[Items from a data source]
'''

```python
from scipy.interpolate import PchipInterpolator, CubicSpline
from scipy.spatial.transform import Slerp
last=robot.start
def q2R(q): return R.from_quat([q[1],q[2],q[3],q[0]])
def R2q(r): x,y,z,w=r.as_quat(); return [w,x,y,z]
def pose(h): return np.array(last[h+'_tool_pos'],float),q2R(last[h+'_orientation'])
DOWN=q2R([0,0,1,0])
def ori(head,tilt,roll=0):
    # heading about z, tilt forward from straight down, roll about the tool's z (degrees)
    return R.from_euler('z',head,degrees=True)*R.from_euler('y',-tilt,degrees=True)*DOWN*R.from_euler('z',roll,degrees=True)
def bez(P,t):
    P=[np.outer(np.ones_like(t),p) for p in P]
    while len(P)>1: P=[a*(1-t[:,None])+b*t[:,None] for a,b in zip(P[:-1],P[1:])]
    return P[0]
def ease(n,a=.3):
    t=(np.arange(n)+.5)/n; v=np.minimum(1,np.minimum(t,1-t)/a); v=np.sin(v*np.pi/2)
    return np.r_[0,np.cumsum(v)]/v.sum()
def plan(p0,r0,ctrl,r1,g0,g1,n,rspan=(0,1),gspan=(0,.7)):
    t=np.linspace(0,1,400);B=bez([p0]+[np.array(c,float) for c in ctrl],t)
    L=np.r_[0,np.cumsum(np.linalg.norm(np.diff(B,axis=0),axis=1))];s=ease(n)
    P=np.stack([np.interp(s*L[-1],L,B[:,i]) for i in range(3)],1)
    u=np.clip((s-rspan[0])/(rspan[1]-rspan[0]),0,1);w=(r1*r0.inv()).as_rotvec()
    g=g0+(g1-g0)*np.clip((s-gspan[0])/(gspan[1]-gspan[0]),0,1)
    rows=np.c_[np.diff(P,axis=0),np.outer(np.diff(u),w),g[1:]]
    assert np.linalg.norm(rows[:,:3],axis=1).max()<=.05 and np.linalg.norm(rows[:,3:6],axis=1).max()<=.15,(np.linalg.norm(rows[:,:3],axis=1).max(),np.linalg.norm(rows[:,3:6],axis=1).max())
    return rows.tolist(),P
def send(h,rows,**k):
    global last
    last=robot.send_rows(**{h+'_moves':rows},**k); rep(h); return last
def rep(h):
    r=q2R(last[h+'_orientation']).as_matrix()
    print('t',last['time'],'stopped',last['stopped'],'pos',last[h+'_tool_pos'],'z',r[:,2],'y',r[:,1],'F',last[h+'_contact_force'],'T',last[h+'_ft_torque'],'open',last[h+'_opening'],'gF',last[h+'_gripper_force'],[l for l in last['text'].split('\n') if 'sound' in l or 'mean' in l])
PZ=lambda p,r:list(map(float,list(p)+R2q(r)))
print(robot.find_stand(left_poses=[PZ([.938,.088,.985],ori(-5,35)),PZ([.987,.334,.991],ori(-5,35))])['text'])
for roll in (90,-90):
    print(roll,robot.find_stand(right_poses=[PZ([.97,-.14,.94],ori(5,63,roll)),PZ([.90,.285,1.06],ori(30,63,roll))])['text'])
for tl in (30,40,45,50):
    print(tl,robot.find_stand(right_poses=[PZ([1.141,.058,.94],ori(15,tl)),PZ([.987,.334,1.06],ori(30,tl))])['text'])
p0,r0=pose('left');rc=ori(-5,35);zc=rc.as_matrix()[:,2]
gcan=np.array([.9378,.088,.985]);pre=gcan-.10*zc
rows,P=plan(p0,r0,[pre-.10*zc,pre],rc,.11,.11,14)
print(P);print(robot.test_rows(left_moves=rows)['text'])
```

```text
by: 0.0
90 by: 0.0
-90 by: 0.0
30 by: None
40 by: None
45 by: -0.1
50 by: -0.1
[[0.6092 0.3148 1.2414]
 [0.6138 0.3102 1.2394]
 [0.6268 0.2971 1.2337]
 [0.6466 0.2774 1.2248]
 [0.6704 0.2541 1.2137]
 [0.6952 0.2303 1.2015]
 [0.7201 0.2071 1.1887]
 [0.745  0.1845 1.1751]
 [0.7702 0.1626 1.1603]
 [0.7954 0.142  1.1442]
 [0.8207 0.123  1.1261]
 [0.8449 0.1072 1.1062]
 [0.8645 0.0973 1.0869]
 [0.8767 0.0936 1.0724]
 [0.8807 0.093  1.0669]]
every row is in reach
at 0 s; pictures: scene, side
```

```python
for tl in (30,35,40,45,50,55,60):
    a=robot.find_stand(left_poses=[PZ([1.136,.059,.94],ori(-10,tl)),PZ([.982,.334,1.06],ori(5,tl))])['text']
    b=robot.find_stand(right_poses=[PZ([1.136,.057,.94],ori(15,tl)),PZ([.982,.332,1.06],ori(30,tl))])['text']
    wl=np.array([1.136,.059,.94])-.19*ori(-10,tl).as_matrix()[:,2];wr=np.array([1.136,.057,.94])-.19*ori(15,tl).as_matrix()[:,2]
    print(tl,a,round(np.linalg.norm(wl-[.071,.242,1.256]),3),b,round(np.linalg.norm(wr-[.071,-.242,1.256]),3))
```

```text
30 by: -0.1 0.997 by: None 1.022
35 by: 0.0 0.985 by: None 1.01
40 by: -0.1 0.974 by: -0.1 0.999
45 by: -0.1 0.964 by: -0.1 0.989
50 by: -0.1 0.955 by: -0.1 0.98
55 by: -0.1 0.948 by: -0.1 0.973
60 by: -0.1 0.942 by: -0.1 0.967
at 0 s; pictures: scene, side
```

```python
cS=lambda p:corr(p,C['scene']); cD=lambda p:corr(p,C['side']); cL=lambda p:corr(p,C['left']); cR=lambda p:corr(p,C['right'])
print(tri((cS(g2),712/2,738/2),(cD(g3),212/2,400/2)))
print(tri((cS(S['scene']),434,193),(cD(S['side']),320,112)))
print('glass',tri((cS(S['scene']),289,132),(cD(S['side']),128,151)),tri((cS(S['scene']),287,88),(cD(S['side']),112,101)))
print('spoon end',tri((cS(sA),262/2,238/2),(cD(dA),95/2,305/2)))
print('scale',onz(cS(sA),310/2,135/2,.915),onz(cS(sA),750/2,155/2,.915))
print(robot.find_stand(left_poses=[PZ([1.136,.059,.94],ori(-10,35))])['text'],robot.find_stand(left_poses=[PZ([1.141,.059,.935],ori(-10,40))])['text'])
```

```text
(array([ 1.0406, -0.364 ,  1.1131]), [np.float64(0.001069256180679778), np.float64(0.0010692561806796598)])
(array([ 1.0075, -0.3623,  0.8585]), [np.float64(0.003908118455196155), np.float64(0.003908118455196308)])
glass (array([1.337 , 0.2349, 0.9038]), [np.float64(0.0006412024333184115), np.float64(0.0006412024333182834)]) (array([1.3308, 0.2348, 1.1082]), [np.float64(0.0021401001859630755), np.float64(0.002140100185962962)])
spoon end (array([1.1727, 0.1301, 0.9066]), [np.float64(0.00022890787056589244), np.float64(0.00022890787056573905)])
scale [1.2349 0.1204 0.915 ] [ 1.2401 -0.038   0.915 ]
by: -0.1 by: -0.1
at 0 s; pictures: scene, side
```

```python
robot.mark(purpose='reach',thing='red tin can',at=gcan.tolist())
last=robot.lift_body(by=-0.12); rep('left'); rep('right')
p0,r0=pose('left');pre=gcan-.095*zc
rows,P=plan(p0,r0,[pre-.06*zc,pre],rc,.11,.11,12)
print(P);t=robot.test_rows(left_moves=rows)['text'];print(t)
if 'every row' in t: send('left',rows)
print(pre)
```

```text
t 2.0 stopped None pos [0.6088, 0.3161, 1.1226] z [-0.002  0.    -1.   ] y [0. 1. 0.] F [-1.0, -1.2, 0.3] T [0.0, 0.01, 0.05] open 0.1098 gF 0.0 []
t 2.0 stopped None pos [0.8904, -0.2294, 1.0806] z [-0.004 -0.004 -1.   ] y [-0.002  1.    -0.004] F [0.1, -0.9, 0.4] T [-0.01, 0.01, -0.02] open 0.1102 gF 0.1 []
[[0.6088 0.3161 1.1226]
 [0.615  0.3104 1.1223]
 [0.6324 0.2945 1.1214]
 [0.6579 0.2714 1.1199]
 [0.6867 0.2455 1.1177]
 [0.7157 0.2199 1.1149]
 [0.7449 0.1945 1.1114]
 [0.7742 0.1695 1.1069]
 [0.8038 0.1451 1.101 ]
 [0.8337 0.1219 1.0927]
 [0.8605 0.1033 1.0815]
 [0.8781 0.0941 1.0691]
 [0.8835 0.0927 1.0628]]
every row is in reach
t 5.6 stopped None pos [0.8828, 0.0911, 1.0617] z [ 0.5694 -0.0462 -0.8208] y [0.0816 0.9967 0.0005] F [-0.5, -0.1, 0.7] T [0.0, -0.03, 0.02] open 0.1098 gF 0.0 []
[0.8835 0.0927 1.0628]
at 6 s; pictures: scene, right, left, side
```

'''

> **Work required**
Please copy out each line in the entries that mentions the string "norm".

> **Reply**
    L=np.r_[0,np.cumsum(np.linalg.norm(np.diff(B,axis=0),axis=1))];s=ease(n)
    assert np.linalg.norm(rows[:,:3],axis=1).max()<=.05 and np.linalg.norm(rows[:,3:6],axis=1).max()<=.15,(np.linalg.norm(rows[:,:3],axis=1).max(),np.linalg.norm(rows[:,3:6],axis=1).max())
    print(tl,a,round(np.linalg.norm(wl-[.071,.242,1.256]),3),b,round(np.linalg.norm(wr-[.071,-.242,1.256]),3))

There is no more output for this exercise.